Content—satisfaction—who wins them? Look down!
They are held without thought by the dolts and the drones:
'Tis the slave who in carelessness carries the crown;
And the hovels have kinglier men than the thrones.
The maid sings of love to the hum of her wheel;
And her lover responds as he follows his team;
They wed, and their children come quickly to seal
In fulfillment the pledge of their loftiest dream.
With humblest ambitions and homeliest fare,
Contented, though toiling, they travel abreast,
Till the kind hand of death lifts their burden of care,
And they sink, in the faith of their fathers, to rest.
Did I beg to be born? Did I seek to exist?
Did I bargain for promptings to loftier gains?
Did I ask for a brain, with contempt of the fist
That could win a reward for its labor and pains?

295

Was it kind—the strong promise that girded my youth?

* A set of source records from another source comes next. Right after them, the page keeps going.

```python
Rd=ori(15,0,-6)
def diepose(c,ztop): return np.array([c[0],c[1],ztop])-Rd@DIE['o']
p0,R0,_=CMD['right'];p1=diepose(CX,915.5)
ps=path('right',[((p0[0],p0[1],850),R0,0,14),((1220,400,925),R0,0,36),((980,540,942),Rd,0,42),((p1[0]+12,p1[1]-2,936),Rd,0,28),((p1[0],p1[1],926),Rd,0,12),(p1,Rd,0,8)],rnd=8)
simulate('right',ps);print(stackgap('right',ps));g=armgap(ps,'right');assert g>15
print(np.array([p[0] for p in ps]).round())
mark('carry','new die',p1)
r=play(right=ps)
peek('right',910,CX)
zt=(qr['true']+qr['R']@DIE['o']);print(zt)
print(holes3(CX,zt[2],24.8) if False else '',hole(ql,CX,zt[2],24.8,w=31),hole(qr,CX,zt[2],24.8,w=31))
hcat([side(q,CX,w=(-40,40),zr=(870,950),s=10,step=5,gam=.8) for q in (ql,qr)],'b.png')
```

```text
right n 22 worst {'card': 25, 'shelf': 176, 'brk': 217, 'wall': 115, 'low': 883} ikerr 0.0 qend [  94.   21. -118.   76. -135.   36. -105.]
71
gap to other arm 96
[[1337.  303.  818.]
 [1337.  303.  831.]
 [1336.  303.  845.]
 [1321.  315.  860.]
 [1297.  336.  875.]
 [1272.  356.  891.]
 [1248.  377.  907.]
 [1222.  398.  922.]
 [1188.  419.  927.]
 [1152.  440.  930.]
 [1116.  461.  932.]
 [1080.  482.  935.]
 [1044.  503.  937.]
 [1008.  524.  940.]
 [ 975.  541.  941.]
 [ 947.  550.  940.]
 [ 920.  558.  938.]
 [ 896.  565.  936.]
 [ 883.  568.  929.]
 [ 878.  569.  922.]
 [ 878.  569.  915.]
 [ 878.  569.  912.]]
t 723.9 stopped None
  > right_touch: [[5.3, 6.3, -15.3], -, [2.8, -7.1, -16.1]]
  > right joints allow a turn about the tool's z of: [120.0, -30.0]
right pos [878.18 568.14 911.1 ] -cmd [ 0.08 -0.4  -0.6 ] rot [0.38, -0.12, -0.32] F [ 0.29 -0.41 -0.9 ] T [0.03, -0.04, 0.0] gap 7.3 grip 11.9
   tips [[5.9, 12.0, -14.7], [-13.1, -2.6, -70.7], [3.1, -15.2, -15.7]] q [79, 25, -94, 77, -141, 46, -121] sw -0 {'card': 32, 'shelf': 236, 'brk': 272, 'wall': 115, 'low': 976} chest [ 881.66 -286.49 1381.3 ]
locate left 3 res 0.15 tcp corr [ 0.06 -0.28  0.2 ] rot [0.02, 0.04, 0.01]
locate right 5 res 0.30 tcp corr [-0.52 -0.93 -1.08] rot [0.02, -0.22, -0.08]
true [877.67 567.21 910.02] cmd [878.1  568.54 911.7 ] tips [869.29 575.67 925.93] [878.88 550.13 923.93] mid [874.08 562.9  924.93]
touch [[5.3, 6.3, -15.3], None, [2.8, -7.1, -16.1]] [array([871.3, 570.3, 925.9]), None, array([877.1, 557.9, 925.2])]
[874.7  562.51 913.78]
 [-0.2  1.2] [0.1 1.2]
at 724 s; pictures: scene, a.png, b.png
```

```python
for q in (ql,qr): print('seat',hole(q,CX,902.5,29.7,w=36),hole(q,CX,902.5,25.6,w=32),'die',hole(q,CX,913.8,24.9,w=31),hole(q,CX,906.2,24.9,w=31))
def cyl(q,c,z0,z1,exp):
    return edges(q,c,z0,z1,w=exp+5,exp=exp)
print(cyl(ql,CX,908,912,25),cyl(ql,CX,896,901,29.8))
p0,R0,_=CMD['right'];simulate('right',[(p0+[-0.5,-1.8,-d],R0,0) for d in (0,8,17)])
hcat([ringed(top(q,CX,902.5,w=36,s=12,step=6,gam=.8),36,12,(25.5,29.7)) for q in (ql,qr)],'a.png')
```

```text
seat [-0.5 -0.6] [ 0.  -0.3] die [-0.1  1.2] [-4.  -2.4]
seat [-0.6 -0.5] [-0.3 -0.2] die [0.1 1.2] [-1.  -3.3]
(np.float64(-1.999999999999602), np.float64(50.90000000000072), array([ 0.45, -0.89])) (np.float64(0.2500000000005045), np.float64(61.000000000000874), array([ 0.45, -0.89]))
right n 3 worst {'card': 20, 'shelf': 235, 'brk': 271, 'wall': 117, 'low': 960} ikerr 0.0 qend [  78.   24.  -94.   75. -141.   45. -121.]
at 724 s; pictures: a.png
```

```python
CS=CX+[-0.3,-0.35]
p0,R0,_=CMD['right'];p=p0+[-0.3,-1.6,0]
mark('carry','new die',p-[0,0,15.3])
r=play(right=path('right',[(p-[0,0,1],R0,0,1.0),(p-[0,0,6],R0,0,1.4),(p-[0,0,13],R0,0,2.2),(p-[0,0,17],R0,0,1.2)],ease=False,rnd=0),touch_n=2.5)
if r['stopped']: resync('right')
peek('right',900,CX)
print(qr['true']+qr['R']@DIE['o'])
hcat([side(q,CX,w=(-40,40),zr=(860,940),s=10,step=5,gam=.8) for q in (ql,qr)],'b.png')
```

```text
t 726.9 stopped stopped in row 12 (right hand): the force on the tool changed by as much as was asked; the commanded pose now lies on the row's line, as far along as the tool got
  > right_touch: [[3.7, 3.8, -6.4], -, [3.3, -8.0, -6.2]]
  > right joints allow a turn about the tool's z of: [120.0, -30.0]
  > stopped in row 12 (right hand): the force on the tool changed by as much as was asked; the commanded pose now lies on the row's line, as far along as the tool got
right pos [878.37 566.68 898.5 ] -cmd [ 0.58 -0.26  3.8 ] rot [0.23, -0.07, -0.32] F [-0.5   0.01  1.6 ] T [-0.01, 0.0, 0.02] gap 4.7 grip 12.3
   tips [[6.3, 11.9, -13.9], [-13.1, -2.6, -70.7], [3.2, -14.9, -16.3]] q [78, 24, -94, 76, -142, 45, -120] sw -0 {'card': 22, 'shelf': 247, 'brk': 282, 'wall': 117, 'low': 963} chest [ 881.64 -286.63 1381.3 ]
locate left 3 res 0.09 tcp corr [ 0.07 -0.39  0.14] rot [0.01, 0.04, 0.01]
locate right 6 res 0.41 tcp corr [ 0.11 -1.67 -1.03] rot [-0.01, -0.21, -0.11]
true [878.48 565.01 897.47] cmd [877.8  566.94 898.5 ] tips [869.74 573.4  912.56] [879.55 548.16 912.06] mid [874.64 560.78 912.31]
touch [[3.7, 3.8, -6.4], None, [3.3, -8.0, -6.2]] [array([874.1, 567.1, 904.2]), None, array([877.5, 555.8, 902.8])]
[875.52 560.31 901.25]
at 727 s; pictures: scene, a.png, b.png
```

Was it good—the endowment of motive and skill?
Was it well to succeed, when success was, in truth,
But the saddest of failure? Make answer, who will!
Do I rave without reason? Why, look you, I pray!
I have won all I sought of the highest and best;
But it brings me no guerdon; and hopeless, to-day,
I am poorer than when I set out on the quest.
Oh! emptiness! Life, what art thou but a lie,
Which I greeted and honored with hopefulest trust?
Bah! the beautiful apples that tempted my eye
Break dead on my tongue into ashes and dust!
“A Father who loves all the children of men”?
“A future to fill all these bottomless gaps”?
But one life has failed: can I fasten again
With my faith and my hope to a specious Perhaps?
O! man who begot me! O! woman who bore!
Why, why did you call me to being and breath?
With ruin behind me, and darkness before,
I have nothing to long for, or live for, but death!